Etay smiled at her, sunny and unperturbed. "From the podder I'm fucking, yes."

Elienne stuffed the unlit cigarette and lighter in her pocket. "And didn't anybody ever tell you not to wade without your waterproofs?"

"Mmm, well," Etay said, turning the orange slowly between his hands. "Everybody knows pod pilots can't be natural parents."

"So you just assumed..." Words failed her for a moment, and then returned in a string of obscenities that turned heads even in the squadroom.

Etay didn't try to interrupt, peeling the skin from the orange as Elienne gave him the full force of her opinion of his intelligence, parenthood, upbringing and general character. By the time she'd run down into fuming silence, he had a neat pile of peel on the edge of her desk and a heap of translucent crescents in the palm of one pale, long-fingered hand.  He offered one to her, the sweet, sharp scent stirring some dim image in Elienne's mind, a feeling like memory but one that connected to no place or time she'd ever known.  She took the fruit without conscious thought, a broken fingernail ripping the thin membrane and sending a trickle of juice running down her wrist.

"I assumed, oui," Etay said as Elienne stuffed the piece of orange in her mouth and licked the last trace of juice from her hand before it could disappear up her shirtsleeve. "I know. When you assume you make an 'ass' out of 'u' and - "

Elienne cut him off. "You made an ass out of you, farmboy, leave me the fuck out of it.  I wouldn't fuck a podder with my worst enemy's dick, let alone get her en cloque. And you think she was assuming she wouldn't end up avec un polichinel dans le tirrior?"

That got her another sunny smile. "Do you think it's a plan to sue me for child support?"

She snorted. "Be serious." Even with the worst will in the world it was hard to see how a capsuleer could be out for Charlie's money. He makes less than I do, for Fortune's sake, and I make two fifths of one tenth of fuck-all.

Charlie ate another crescent of orange. "I am serious," he said. "I'm serious about everything. You know that."

"Yeah, everything and nothing," Elienne said. "Charlie. This has gone far enough.  She's a podder."

"She is a podder, yes," he conceded. "And she's going to be the mother of my child."

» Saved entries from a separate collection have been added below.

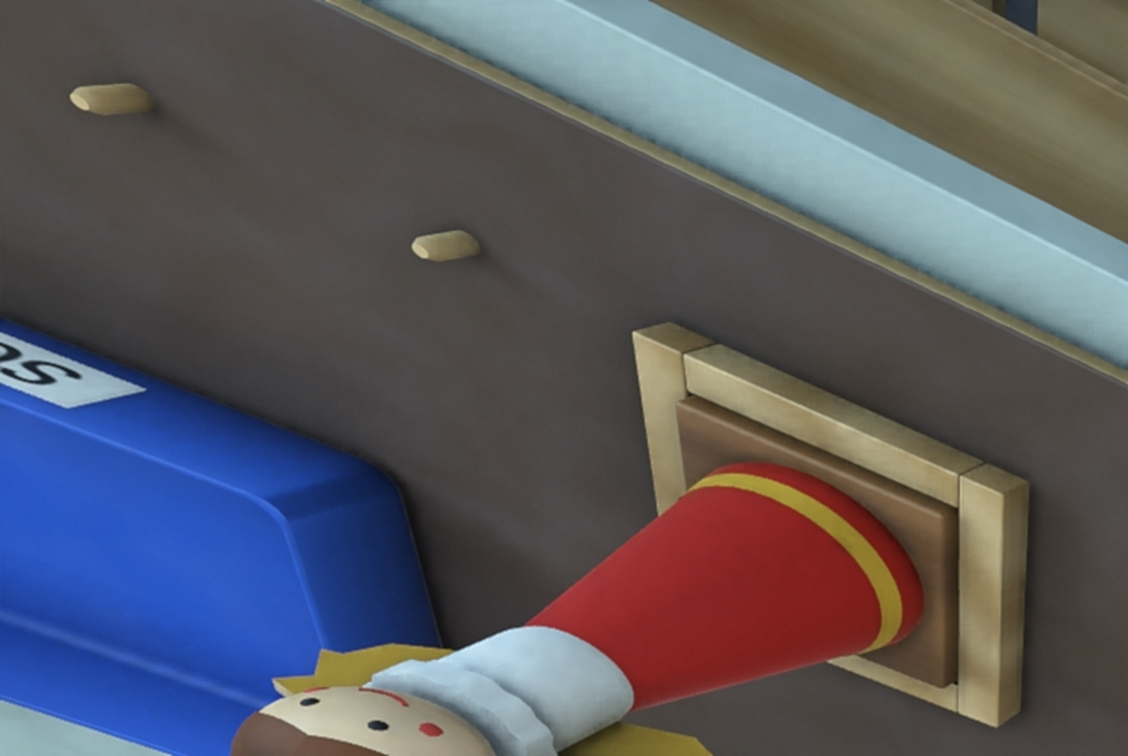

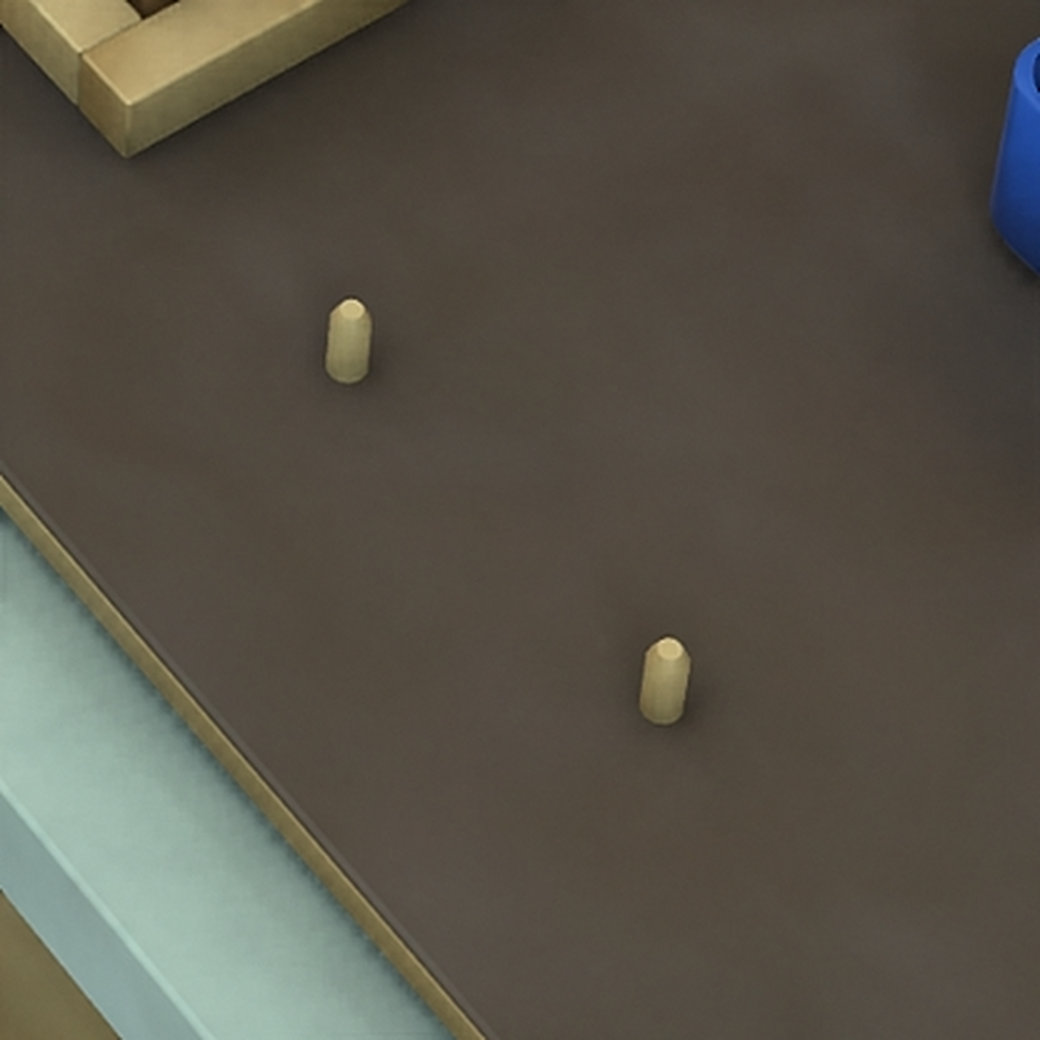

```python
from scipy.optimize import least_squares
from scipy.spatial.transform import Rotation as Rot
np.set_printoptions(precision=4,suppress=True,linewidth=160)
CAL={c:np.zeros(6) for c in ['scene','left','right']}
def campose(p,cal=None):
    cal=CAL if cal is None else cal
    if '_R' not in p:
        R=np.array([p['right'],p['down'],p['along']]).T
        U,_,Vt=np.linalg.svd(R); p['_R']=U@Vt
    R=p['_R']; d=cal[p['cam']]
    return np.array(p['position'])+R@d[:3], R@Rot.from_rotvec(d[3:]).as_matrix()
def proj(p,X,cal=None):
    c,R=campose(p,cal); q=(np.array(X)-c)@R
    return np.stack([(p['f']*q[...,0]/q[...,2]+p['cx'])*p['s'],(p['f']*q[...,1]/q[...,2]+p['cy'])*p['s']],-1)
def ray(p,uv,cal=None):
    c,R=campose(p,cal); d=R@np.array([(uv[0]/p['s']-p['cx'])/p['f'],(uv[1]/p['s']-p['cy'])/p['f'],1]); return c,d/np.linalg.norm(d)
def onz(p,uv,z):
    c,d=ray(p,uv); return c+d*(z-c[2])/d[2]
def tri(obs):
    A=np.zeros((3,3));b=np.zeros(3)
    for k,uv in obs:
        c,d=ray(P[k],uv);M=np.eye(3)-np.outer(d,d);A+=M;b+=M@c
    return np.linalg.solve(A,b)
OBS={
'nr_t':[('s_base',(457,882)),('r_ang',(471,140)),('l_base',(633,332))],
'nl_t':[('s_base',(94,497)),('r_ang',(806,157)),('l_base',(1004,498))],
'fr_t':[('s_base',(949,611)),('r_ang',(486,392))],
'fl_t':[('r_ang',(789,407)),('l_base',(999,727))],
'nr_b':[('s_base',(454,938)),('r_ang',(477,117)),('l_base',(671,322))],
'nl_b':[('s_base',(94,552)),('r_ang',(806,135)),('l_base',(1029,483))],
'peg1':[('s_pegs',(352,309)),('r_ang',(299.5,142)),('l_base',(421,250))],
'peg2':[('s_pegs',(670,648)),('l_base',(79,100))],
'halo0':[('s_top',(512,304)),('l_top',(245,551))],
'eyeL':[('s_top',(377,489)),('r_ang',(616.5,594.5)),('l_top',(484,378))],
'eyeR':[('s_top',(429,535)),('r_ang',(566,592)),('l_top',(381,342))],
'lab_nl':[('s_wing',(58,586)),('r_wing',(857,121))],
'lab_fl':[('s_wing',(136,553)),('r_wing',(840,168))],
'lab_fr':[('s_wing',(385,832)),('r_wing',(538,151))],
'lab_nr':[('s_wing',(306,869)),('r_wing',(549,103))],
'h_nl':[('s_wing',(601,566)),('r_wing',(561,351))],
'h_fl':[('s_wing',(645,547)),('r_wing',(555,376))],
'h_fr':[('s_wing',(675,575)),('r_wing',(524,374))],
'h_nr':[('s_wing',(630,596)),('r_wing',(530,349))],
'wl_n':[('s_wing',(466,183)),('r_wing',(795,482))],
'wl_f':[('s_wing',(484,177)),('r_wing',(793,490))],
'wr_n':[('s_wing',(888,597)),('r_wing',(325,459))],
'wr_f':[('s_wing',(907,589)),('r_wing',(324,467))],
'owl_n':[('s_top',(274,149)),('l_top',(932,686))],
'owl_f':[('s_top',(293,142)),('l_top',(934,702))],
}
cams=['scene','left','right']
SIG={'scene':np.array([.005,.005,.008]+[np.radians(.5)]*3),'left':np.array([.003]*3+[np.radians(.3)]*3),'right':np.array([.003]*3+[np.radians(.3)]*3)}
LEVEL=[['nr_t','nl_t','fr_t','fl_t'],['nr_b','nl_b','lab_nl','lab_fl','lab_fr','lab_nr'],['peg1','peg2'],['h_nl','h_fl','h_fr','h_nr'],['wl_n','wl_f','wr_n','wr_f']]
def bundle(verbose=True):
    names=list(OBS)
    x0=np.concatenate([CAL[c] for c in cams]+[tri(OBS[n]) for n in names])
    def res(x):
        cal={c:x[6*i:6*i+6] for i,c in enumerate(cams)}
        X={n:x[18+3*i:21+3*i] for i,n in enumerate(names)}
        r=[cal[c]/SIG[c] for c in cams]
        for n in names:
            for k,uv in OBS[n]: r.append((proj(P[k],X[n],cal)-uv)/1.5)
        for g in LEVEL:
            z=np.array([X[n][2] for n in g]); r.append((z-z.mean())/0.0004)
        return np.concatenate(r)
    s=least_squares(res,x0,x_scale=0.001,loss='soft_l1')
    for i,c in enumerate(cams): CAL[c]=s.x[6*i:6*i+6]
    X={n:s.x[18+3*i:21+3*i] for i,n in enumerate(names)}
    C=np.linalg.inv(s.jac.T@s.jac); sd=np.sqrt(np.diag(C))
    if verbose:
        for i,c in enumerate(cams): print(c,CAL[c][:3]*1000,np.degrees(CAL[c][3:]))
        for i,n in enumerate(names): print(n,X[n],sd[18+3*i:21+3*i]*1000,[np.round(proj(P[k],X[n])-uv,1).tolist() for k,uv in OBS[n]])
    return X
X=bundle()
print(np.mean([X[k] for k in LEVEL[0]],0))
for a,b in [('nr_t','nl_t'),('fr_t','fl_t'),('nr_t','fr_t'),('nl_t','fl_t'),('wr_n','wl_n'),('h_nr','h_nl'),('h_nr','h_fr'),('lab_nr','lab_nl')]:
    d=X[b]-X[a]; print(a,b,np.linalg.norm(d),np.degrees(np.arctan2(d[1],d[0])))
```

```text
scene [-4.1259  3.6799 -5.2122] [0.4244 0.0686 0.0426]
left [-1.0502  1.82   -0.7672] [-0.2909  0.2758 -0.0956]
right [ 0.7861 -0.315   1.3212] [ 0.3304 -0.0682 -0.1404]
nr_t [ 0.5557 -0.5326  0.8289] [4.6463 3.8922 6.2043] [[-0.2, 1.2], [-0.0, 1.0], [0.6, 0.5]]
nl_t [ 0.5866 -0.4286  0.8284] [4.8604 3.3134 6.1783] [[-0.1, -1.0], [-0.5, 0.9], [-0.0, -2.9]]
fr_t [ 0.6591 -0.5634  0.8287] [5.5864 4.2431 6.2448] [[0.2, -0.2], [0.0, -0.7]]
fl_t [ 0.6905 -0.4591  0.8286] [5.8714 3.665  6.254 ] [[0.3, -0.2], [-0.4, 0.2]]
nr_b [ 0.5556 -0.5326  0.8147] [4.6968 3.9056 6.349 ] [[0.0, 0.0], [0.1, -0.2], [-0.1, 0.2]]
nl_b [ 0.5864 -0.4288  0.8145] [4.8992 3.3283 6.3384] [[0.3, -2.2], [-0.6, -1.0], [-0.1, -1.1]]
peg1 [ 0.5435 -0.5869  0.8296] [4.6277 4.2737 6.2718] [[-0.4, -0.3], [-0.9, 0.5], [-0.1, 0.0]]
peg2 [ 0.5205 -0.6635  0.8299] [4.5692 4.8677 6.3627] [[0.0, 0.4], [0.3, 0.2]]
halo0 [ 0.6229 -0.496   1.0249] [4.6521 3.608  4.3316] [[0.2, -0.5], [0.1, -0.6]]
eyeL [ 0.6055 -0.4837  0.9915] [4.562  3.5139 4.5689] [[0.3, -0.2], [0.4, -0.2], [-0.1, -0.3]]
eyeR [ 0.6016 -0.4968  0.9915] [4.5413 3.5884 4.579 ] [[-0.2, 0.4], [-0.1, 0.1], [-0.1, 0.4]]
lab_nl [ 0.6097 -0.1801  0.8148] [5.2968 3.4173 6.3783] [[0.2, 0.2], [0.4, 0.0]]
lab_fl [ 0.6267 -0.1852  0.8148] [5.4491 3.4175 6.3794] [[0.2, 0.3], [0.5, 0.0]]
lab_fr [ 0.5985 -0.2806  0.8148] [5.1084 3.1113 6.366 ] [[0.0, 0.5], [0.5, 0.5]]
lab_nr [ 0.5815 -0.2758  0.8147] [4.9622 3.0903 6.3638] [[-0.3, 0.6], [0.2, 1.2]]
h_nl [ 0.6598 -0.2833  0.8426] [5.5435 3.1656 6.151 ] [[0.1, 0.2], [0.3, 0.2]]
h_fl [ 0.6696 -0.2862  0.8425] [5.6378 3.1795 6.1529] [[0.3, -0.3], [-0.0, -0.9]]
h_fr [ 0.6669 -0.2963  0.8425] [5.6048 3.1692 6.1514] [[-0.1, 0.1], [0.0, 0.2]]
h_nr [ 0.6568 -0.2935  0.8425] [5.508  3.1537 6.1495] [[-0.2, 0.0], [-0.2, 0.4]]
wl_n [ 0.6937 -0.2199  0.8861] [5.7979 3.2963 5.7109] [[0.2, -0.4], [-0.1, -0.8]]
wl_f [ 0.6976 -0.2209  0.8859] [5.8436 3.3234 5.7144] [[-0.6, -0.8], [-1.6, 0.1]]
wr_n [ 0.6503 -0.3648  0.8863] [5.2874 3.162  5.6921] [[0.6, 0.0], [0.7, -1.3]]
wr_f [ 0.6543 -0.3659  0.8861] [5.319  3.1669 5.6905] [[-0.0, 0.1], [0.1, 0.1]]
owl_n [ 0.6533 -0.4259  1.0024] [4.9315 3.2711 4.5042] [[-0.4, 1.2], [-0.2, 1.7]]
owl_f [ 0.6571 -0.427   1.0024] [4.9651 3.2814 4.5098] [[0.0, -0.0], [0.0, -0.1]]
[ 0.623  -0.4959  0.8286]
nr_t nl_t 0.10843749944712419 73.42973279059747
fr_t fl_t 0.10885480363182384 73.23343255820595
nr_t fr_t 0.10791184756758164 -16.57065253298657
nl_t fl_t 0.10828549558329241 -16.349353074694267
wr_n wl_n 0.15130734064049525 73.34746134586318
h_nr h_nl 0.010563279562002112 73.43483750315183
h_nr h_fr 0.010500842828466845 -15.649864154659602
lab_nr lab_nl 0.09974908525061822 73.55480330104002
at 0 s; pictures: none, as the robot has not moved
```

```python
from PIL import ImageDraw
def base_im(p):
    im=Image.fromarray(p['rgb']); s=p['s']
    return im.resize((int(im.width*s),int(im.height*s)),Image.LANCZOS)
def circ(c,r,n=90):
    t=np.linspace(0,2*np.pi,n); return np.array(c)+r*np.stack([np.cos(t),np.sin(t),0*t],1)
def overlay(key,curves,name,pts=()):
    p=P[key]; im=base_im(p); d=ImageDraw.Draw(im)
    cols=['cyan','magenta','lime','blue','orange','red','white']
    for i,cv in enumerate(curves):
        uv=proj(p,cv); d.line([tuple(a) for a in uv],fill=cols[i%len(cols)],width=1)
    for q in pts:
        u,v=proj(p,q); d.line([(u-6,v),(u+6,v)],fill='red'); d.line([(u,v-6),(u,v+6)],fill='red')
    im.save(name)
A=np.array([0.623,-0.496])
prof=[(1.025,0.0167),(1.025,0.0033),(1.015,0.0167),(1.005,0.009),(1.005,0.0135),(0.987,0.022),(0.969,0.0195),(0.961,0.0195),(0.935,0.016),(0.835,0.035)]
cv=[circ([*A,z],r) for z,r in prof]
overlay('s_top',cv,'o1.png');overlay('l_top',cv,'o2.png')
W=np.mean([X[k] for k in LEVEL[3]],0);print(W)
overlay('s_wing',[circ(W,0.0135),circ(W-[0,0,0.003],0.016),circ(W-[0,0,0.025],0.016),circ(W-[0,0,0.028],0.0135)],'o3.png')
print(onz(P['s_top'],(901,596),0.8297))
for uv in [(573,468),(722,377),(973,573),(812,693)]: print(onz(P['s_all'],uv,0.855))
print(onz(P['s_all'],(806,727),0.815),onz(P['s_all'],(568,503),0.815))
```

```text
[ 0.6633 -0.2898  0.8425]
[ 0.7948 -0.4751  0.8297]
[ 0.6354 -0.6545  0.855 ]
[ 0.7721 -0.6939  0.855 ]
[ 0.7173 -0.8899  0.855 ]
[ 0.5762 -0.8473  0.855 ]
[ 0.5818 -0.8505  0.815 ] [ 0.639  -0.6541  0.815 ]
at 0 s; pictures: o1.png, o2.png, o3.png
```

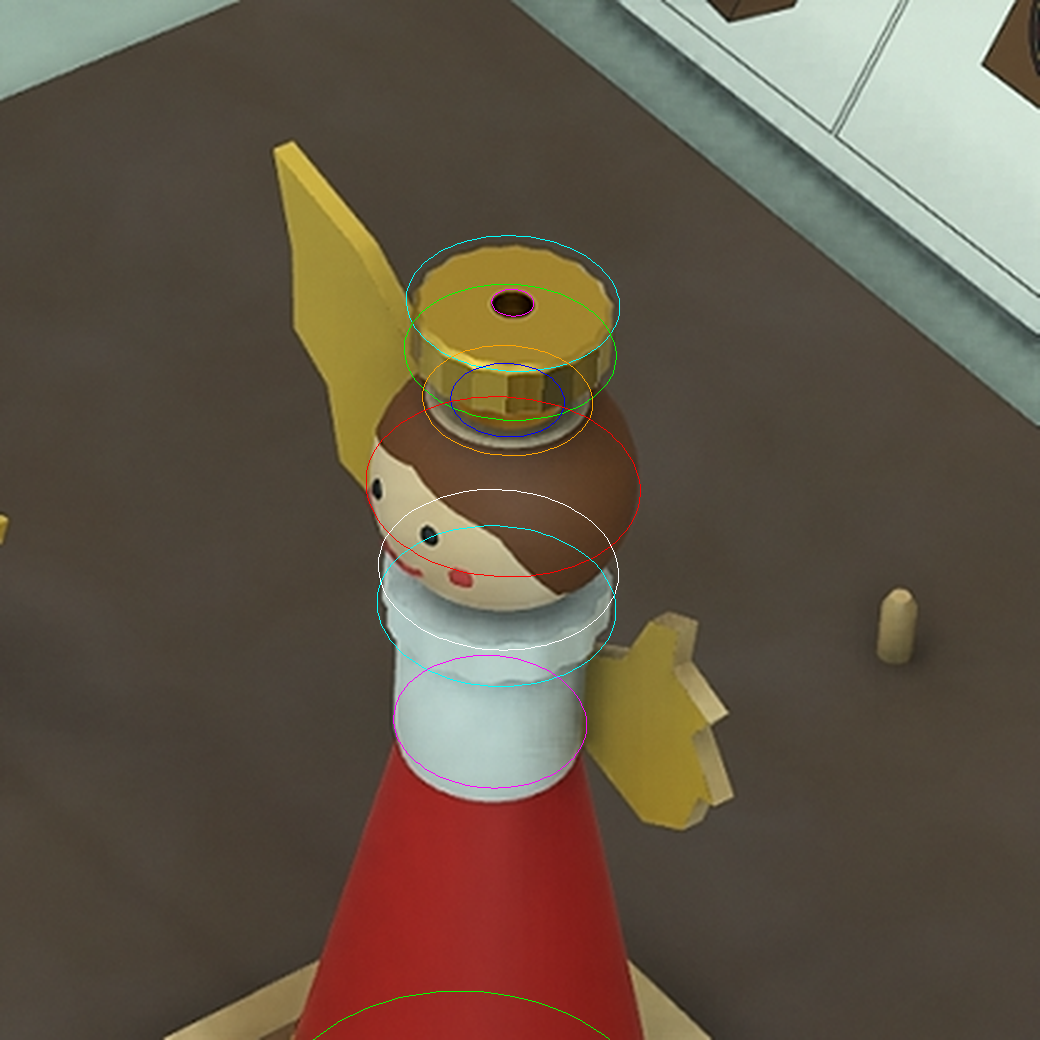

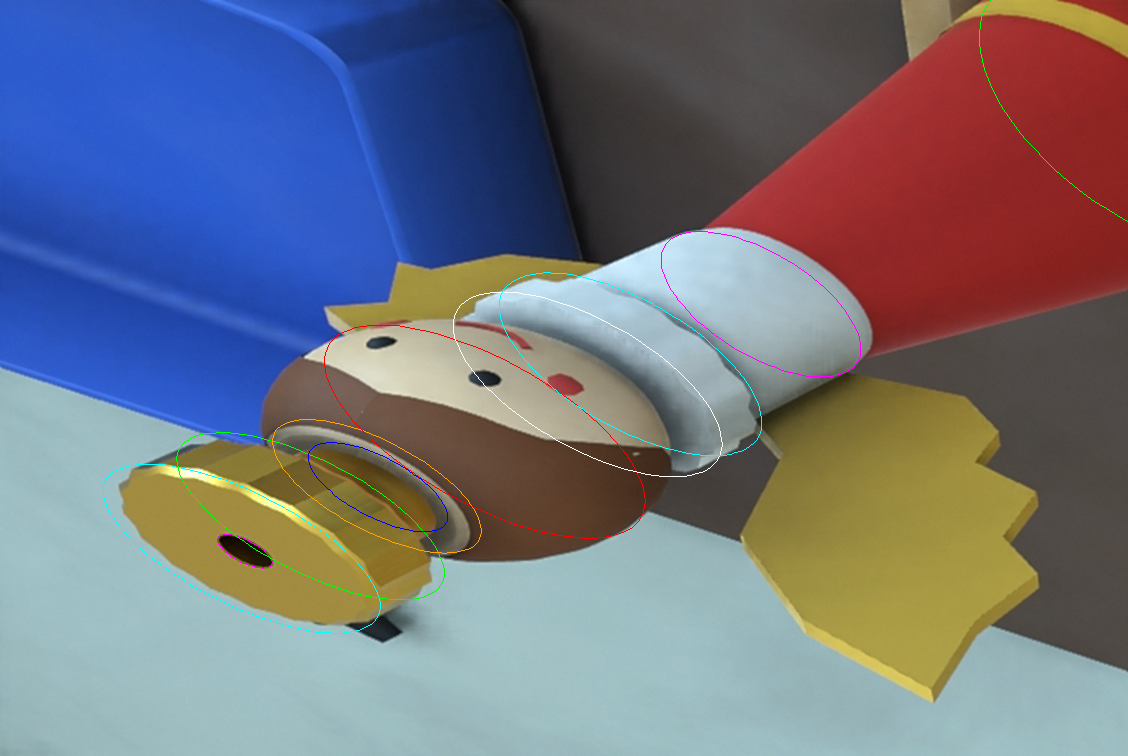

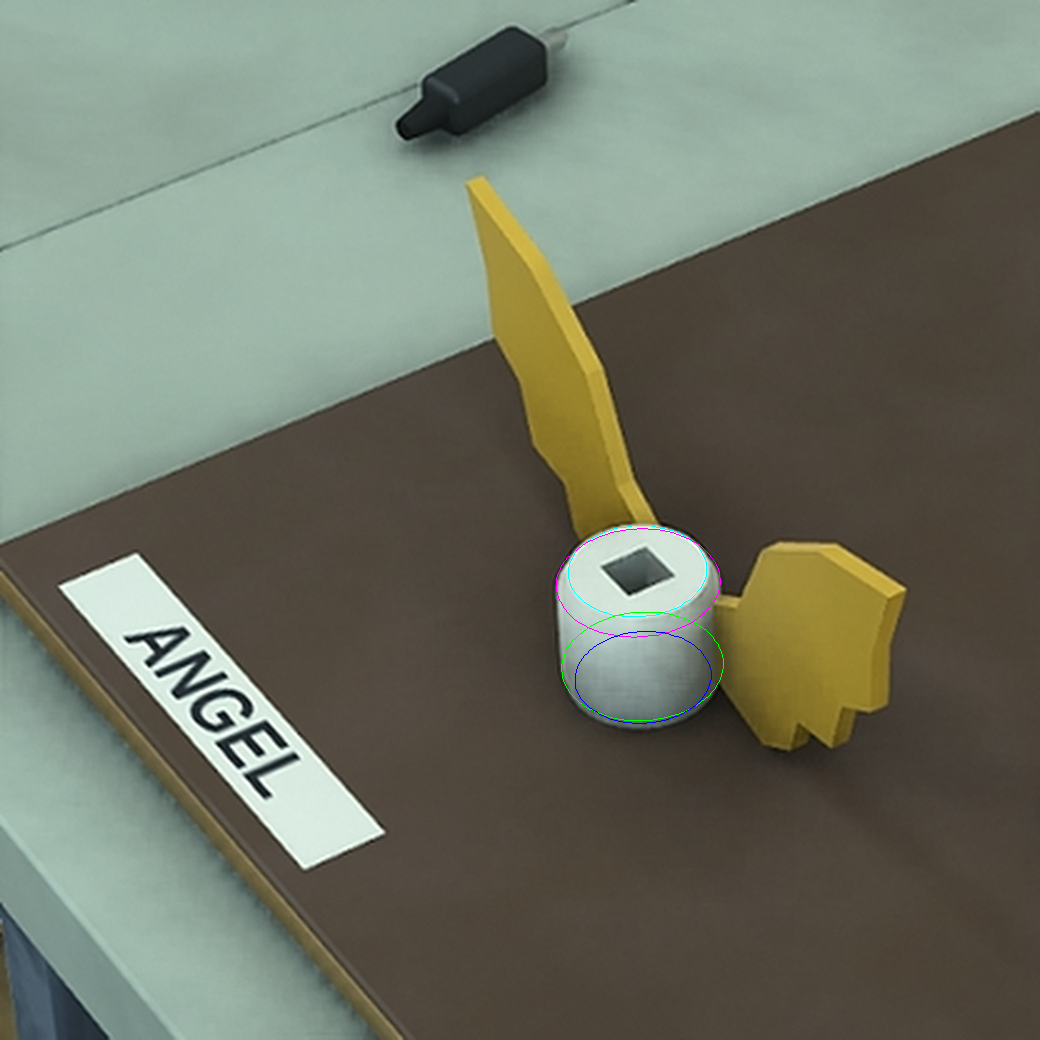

"Mother?" Elienne closed her eyes, decided The Super can go fuck himself, and fumbled the now-crumpled cigarette out of her pocket. "Look, farmboy.  Whatever the fuck a podder turns into when it reproduces, it isn't a mother. A mother is a human thing, it's ... " She lit the cigarette and burned it a quarter down with one ferocious draw. "Take it from me. I've had three. Stretch-marks and hemorrhoids and tit-rot and all the rest of it. Waking up at one in the morning, and again at two thirty, and again at four, all of you hurting like poison from how tired you are, and still loving that little, screaming, stinking creature more than you ever knew there was love in you, even while you want to put a pillow over its face so you can get some sleep. Human, all of it, hard and ugly as it is. That's not something that belongs in a podder's world."  She ashed the cigarette into Etay's pile of orange peel and drew on it again. "You've been fooling yourself that this podder feels for you like you feel for her, and now tu l'as mise en cloque and you're talking about the  mother of your child but Charlie, she's a fucking starship, not a mother, and whatever comes out of her in nine month's time - "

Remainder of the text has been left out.